Почему он по инерции добавил «школьное словечко», Василий, убей бог, и сам не понял, зато Лева радостно захихикал:
– Ну вот, вы сами себя и выдали! Вы – учитель, причем... не физрук. Не математик, не трудовик... Сейчас, сейчас... Биология, география или история, верно?
Бутырин невольно улыбнулся:
– Верно. Я действительно когда-то работал в школе. И действительно географом.
Лева, торжествующе кося глазами из-под очков, вдруг на секунду сник и спросил с опаской:
– Надеюсь, не по сексуальной статье? Не с детьми связано?
– Нет, – помотал Бутырин головой: – Убийство. 105-я. Так что не радуйся, с «мокрушником» едешь!
– Эка удивили! – беспечно махнул рукой Лева, вновь разулыбавшись: – Я тоже...
– Что – тоже?!
– Тоже 105-я. Часть первая. Восемь лет.
– У меня десять.
– Ну, вы-то, наверное, действительно убили кого-нибудь?
Василий снова помотал головой, нет, мол.
– И я нет, – на этот раз Лева улыбнулся грустно: – Вот ведь парадокс – два интеллигентных человека, философ и географ, знакомятся в камере «столыпинского вагона», который везет их в лагеря, оба признаны виновными в убийстве, но оба никого не убивали, и происходит все это не в 37-м, не даже в 73-м. В двадцать первом веке это происходит! Гримасы мира чистогана, как говаривали пятнадцать лет назад сатирики от политики, или политики от «сортирики»? Я уже и не помню...
...Лева оказался жутким болтуном. Но при этом он был странным, очень странным человеком, да к тому же вокруг него происходили странные вещи.
Во-первых, Лева был не стрижен. Всех зэков на пересылке обдирают наголо. У Левы же остались волосы.
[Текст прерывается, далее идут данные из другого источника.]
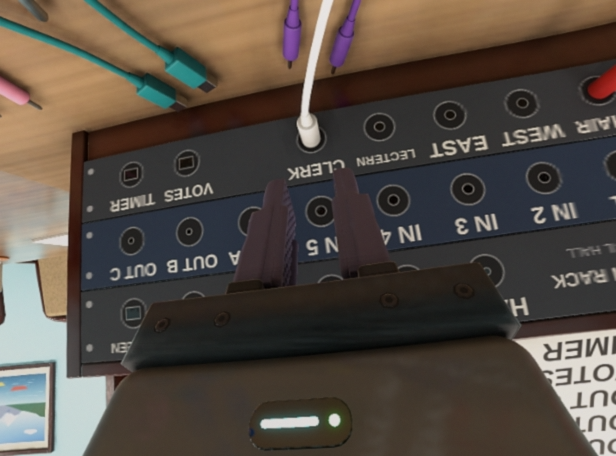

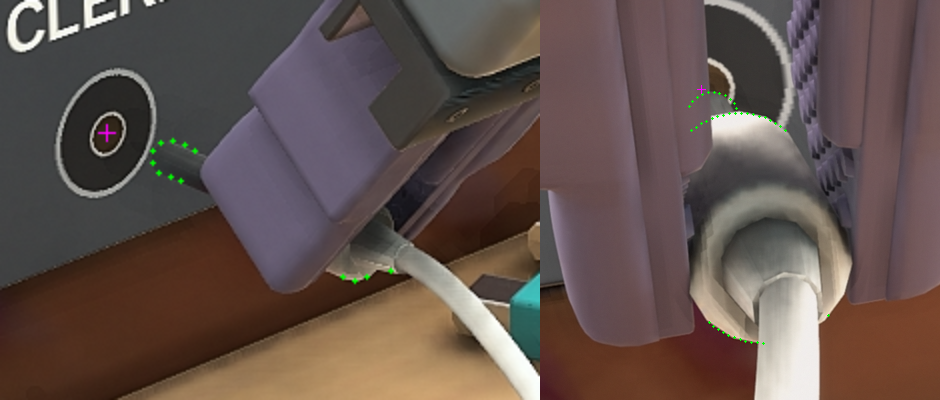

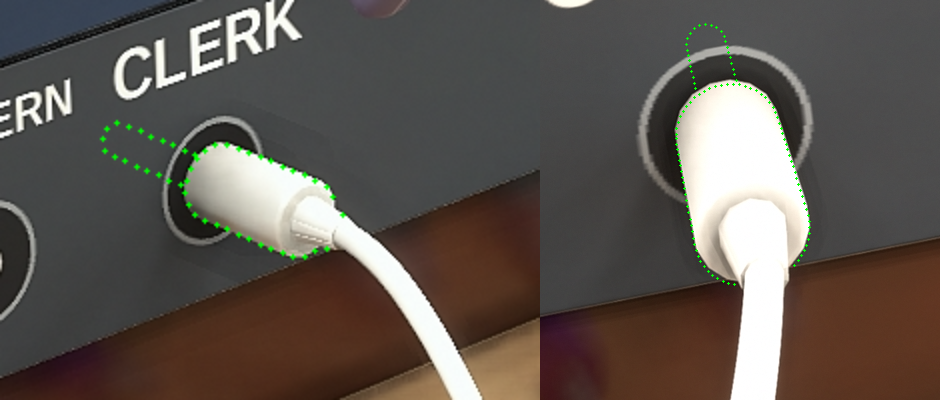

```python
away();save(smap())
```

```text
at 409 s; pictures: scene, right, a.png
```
Во-вторых, Лева оказался настоящим «полил ологом», то бишь специалистом по всем наукам, хотя классическое высшее образование имел лишь по философии. И вот с этой своей полилогичностью он работал почему-то физиком, занимался исследованиями, связанными с теорией сохранения материи, а посадили его за то, что он что-то намудрил в какой-то компьютерной станции, дорогущей и очень нужной в его лаборатории. Но замдиректора НИИ по коммерции, который и добыл эту станцию, установил ее у себя в кабинете и занимался с помощью ее ускорителей виртуальным сексом с интернет-проститутками. Лева перекинул клеммы, станцию замкнуло, и зама по коммерции убило током во время третьего за час оргазма.
На суде Леве влупили восемь лет, хотя все вообще можно было списать на несчастный случай, но друзья погибшего, люди небедные и не без влияния, отвалили приличную сумму, чтобы виновный был найден и получил по полной.
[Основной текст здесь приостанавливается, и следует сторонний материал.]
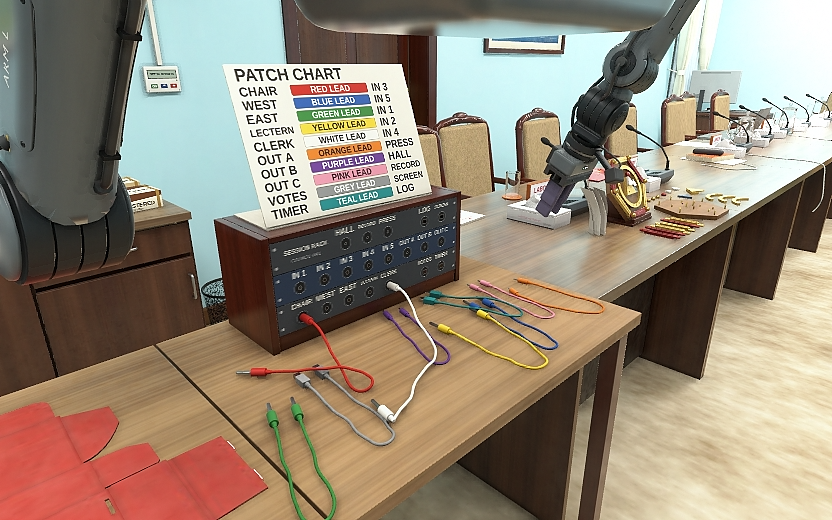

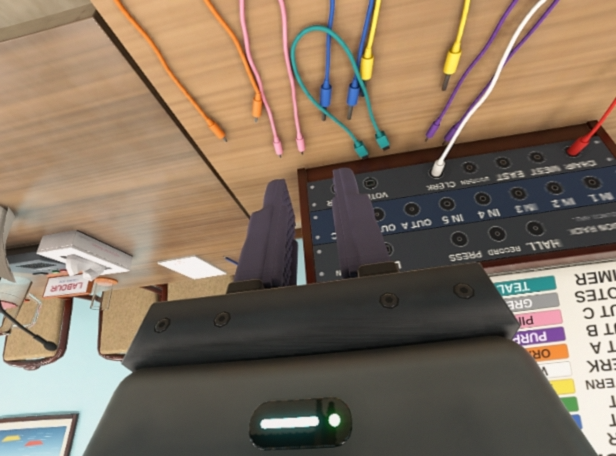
Все это Василий узнал в первые несколько минут их знакомства.
Бутырина немало удивило еще, что к ним в камеру больше никого не подселяли, и у него даже сложилось подозрение, что в этом есть какая-то тайная Левина заслуга.
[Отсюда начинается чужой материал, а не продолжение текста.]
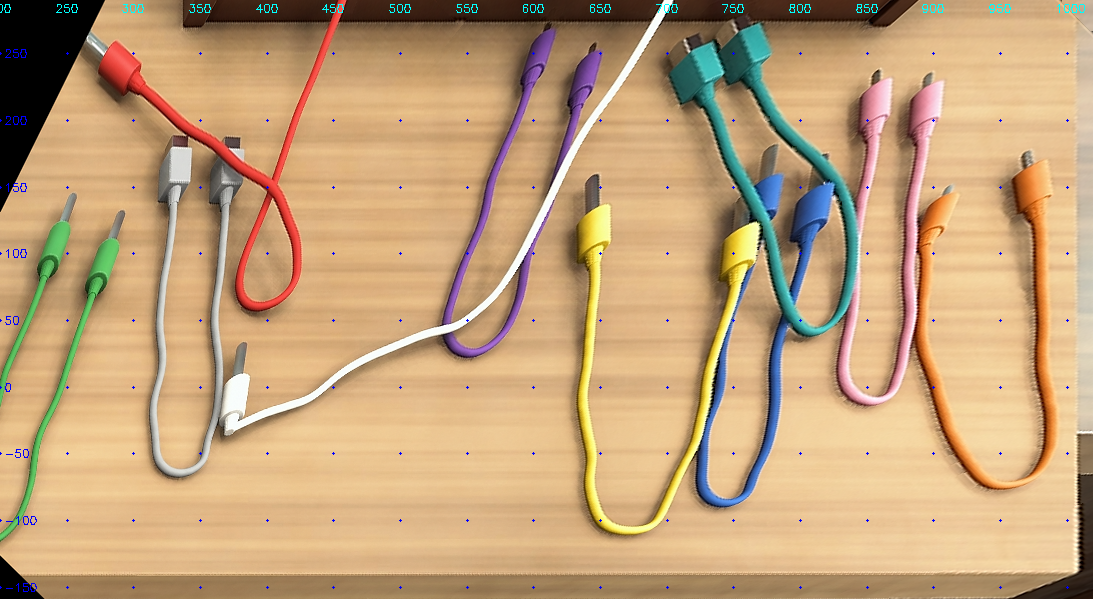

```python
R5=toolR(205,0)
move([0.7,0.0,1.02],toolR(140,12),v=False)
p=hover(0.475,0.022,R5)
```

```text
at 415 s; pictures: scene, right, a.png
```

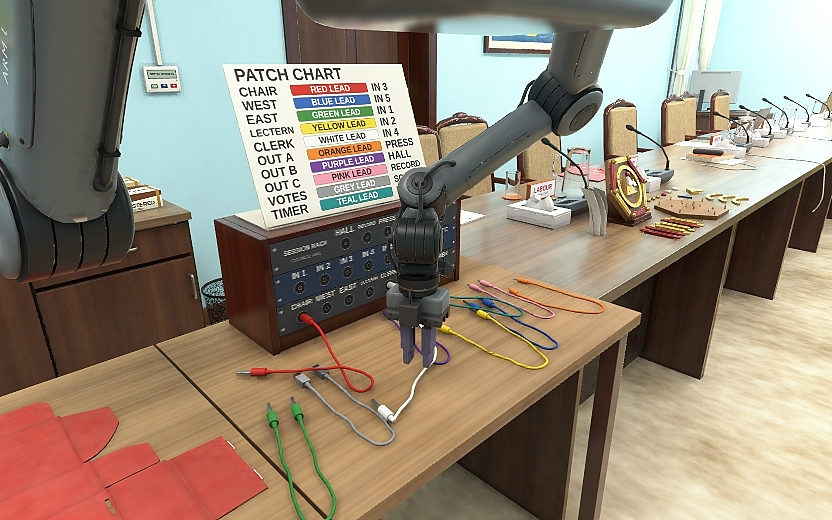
Впрочем, гораздо больше его раздражала болтовня сокамерника, нескончаемая, безудержная и совершенно не систематизированная. Лева трепался обо всем на свете, излагал свои мнения и соображения по поводу и без повода, причем практически всегда был оригинален или хотя бы нестандартен в рассуждениях.
* * *
Погромыхивая колесами на стыках рельс, «Столыпин» летел сквозь ночь – прочь от Москвы. Лева угомонился и уснул, тихонько посвистывая носом.
Бутырин лежал на узкой жесткой полке второго яруса и бездумно смотрел в темноту. Раньше он никогда не думал, что это возможно – смотреть в темноту. Но слово «раньше» осталось где-то там, в другой, уже безвозвратно потерянной и ушедшей навсегда жизни.